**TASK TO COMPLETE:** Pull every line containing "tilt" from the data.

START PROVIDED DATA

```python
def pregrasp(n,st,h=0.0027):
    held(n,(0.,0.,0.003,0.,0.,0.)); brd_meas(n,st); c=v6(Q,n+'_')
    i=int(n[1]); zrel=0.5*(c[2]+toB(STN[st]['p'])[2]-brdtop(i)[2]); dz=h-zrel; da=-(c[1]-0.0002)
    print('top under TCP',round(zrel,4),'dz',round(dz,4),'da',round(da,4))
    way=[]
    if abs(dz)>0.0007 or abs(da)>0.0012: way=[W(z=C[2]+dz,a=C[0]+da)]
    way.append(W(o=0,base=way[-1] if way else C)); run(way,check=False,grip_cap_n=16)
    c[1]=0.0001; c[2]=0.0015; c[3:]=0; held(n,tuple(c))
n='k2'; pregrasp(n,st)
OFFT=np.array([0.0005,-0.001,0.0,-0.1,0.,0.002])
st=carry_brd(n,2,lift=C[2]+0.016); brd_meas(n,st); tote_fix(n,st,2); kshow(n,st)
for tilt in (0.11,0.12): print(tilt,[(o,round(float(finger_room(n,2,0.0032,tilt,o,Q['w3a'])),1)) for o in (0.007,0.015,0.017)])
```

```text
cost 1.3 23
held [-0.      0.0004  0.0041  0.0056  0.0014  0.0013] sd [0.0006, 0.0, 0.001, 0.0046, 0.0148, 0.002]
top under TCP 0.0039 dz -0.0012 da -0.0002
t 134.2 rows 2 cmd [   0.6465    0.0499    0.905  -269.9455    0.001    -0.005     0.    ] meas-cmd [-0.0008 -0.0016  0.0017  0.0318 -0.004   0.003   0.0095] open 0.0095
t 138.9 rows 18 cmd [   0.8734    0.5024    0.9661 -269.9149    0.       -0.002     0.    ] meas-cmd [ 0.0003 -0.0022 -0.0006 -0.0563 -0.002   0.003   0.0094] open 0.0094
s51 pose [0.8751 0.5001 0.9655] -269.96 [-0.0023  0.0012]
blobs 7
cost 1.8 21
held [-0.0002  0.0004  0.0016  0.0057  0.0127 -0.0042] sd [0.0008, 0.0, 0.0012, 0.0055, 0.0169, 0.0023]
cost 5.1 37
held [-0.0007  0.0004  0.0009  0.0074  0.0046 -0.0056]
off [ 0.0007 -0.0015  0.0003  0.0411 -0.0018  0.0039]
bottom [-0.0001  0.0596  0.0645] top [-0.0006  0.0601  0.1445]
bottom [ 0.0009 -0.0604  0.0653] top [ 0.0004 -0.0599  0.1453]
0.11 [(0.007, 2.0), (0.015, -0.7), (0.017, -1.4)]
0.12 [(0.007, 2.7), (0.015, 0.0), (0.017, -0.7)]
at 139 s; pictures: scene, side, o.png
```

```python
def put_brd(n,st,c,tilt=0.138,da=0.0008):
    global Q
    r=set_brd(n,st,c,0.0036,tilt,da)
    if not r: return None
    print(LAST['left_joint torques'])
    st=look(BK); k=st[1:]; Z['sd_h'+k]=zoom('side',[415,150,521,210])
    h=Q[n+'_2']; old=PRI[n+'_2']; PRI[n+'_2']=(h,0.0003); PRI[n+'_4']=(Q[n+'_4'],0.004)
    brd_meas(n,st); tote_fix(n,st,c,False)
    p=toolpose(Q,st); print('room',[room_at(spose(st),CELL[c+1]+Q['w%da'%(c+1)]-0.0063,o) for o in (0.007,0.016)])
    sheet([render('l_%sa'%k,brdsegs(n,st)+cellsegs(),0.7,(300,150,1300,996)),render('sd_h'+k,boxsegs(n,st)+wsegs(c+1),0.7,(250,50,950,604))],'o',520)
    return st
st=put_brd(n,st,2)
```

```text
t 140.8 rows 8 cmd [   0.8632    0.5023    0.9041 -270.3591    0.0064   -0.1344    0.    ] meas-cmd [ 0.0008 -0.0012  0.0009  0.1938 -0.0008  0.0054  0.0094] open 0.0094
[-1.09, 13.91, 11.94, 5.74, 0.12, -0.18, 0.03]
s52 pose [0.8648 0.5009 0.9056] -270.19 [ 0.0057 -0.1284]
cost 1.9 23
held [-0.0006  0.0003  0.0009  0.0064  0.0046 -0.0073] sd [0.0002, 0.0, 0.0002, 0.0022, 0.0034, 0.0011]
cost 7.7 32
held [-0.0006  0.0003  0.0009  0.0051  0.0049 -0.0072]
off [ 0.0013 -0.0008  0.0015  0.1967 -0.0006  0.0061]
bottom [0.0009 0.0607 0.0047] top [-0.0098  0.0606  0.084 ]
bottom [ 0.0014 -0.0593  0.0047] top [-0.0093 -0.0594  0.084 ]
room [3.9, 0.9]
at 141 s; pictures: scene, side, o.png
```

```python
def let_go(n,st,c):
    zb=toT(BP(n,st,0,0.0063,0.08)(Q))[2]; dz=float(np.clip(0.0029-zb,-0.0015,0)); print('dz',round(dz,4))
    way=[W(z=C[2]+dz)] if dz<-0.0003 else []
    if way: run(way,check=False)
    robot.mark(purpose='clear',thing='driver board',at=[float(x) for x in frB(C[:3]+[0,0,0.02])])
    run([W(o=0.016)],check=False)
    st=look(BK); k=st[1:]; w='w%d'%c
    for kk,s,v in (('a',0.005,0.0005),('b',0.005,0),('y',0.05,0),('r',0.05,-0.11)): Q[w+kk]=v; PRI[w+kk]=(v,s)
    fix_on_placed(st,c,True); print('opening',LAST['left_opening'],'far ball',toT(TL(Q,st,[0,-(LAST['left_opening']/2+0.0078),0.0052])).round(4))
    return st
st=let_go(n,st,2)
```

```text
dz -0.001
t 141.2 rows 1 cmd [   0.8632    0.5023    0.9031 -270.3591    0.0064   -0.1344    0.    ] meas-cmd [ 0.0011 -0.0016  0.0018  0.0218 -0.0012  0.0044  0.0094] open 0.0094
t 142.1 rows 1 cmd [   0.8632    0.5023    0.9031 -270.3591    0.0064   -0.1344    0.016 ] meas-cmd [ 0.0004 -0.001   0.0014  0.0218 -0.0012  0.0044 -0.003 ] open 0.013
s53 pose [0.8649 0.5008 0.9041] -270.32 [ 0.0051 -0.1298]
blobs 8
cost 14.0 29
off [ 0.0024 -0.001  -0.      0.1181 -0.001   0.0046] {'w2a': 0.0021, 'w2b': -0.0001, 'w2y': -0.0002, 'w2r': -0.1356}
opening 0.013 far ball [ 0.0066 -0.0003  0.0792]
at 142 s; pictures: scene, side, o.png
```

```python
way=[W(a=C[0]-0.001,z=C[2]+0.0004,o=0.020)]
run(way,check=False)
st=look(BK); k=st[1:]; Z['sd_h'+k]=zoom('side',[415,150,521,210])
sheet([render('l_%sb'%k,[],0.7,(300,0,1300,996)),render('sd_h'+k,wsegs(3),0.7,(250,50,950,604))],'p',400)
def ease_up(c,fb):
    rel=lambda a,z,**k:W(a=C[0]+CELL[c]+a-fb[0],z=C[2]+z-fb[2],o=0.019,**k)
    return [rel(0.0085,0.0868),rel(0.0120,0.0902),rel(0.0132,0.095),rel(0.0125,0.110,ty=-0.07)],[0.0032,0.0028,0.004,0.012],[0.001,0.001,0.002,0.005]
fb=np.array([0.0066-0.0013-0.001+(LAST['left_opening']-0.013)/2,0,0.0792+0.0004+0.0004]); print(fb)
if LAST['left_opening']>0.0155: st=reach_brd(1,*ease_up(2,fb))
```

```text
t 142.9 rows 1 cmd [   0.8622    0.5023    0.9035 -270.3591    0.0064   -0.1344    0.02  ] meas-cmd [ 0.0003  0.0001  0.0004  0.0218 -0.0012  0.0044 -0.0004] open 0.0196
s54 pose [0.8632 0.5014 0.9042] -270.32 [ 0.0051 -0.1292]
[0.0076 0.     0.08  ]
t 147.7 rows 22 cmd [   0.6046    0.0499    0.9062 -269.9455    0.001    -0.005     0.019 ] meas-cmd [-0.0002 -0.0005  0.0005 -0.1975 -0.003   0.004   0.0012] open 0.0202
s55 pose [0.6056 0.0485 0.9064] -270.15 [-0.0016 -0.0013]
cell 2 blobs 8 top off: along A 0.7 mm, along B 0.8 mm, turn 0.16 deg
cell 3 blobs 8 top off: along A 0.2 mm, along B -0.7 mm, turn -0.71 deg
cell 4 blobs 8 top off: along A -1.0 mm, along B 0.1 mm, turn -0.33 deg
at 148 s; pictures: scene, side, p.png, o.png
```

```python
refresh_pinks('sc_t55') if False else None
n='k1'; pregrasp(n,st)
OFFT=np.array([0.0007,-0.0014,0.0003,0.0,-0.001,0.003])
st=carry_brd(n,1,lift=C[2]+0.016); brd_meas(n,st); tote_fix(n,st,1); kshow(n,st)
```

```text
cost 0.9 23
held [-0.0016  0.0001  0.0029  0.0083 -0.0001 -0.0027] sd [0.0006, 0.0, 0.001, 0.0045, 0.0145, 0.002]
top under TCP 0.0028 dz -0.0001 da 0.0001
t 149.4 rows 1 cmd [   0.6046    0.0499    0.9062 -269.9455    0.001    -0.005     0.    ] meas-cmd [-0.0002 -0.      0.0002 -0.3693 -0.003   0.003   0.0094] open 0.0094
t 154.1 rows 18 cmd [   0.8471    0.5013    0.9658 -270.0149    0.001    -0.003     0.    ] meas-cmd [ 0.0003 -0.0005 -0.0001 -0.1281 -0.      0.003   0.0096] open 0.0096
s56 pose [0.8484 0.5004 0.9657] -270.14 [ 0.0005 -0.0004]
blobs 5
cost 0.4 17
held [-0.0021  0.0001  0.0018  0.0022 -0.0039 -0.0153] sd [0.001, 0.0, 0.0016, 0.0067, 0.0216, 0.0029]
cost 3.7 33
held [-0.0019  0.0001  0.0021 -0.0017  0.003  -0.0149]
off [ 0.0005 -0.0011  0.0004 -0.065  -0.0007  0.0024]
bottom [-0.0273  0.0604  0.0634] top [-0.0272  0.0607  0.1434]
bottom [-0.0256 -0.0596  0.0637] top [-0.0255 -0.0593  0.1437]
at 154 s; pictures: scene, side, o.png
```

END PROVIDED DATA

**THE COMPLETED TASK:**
for tilt in (0.11,0.12): print(tilt,[(o,round(float(finger_room(n,2,0.0032,tilt,o,Q['w3a'])),1)) for o in (0.007,0.015,0.017)])
def put_brd(n,st,c,tilt=0.138,da=0.0008):
    r=set_brd(n,st,c,0.0036,tilt,da)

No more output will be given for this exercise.